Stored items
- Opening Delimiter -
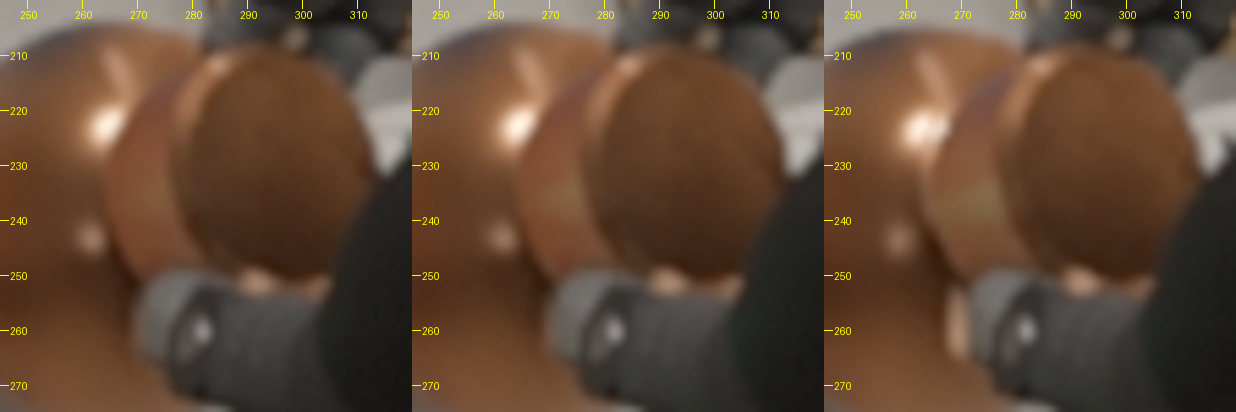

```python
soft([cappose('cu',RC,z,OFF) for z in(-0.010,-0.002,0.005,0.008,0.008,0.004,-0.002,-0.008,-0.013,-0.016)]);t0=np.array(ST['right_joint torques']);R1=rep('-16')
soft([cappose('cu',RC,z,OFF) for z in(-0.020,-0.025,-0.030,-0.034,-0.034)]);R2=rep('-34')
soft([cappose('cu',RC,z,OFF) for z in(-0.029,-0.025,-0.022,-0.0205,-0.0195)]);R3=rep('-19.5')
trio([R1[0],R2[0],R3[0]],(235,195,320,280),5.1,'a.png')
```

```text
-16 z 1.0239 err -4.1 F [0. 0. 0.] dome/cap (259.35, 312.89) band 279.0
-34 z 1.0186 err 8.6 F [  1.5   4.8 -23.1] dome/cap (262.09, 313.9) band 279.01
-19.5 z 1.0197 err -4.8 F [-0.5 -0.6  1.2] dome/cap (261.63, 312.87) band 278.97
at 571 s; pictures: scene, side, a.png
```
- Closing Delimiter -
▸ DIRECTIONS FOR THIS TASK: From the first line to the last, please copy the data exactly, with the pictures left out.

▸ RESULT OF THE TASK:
```python
soft([cappose('cu',RC,z,OFF) for z in(-0.010,-0.002,0.005,0.008,0.008,0.004,-0.002,-0.008,-0.013,-0.016)]);t0=np.array(ST['right_joint torques']);R1=rep('-16')
soft([cappose('cu',RC,z,OFF) for z in(-0.020,-0.025,-0.030,-0.034,-0.034)]);R2=rep('-34')
soft([cappose('cu',RC,z,OFF) for z in(-0.029,-0.025,-0.022,-0.0205,-0.0195)]);R3=rep('-19.5')
trio([R1[0],R2[0],R3[0]],(235,195,320,280),5.1,'a.png')
```

```text
-16 z 1.0239 err -4.1 F [0. 0. 0.] dome/cap (259.35, 312.89) band 279.0
-34 z 1.0186 err 8.6 F [  1.5   4.8 -23.1] dome/cap (262.09, 313.9) band 279.01
-19.5 z 1.0197 err -4.8 F [-0.5 -0.6  1.2] dome/cap (261.63, 312.87) band 278.97
at 571 s; pictures: scene, side, a.png
```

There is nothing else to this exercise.